In part 8 of our System Design series, we’ll explore the practices and patterns that help systems evolve, stay resilient, and simplify operations over time.

We’ll cover:

  1. Service Discovery – Dynamic endpoints, central config
  2. Deployment Strategies – Canary, blue/green, rollbacks
  3. Monolith vs Microservices – Split only if ops cost justified
  4. Distributed Transactions – Use sagas, avoid 2PC
  5. Event Sourcing & CQRS – Append-only logs, splitting models

1. Service Discovery

TL;DR: Don’t hardcode service endpoints; let services find each other dynamically.

  • Central Registry (e.g., Consul, Eureka): Services register and clients query the registry.
  • Client-side Discovery: Clients load balance by querying registry.
  • Server-side Discovery: Load balancer handles discovery logic.

👉 Example: Kubernetes services use DNS and service mesh proxies (e.g., Envoy).

👉 Interview tie-in: "How does a service find other services in a dynamic environment?" — Central registry approach.


2. Deployment Strategies

TL;DR: Minimize risk during releases.

  • Blue/Green Deployment: Deploy to parallel environment, then switch traffic.
  • Canary Deployment: Gradually expose new version to a subset of users.
  • Rollbacks: Always have a plan to revert to stable version.

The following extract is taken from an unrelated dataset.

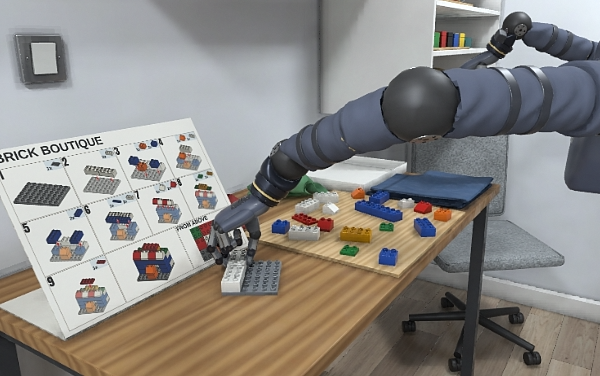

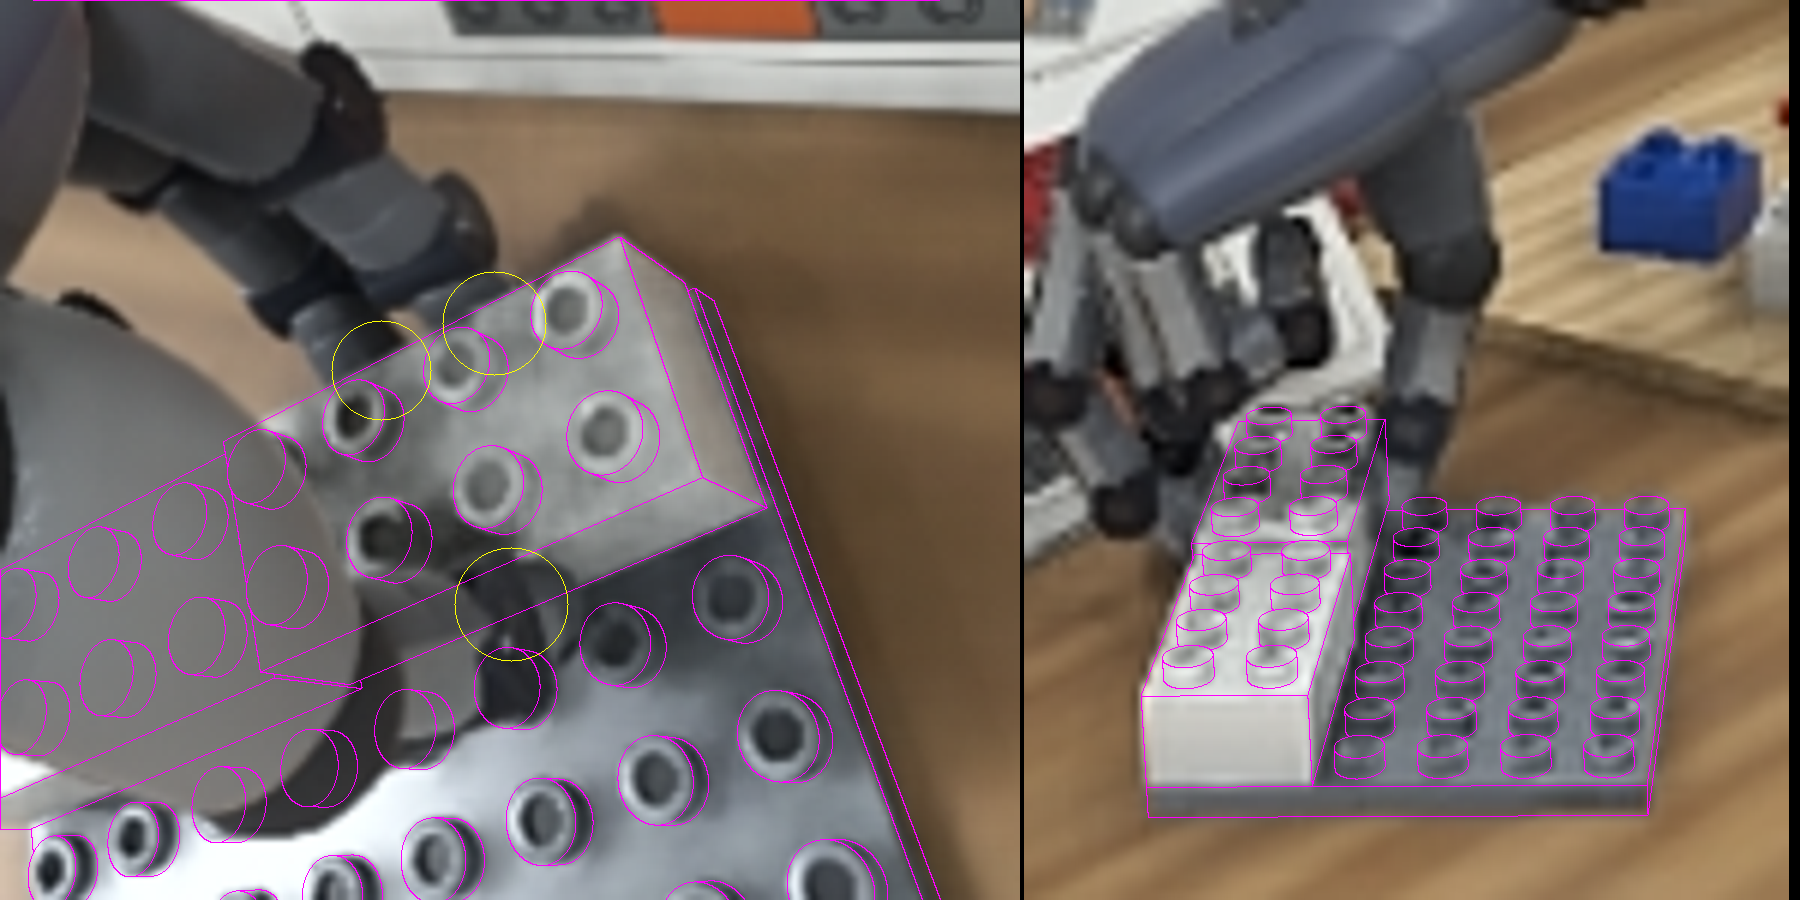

👉 Example: New feature rolled out to 5% of users first, monitor errors, then full rollout.

👉 Interview tie-in: "How do you minimize deployment risk in production?" — Canary or blue/green deployment.


3. Monolith vs Microservices

TL;DR: Don’t microservice just because it sounds trendy.

  • Monolith: Simple to develop but harder to scale as code grows.
  • Microservices: Independent scaling and deployments but added complexity.

👉 Example: Start monolithic, split when ops bottlenecks emerge.

👉 Interview tie-in: "When would you split a monolith?" — Ops complexity or team size grows.


4. Distributed Transactions

TL;DR: Avoid 2PC; prefer sagas.

  • 2PC (Two-Phase Commit): Strong consistency, high latency.
  • Sagas: Local transactions with compensating actions.

👉 Example: Order triggers inventory decrement and payment; if payment fails, inventory rollback occurs.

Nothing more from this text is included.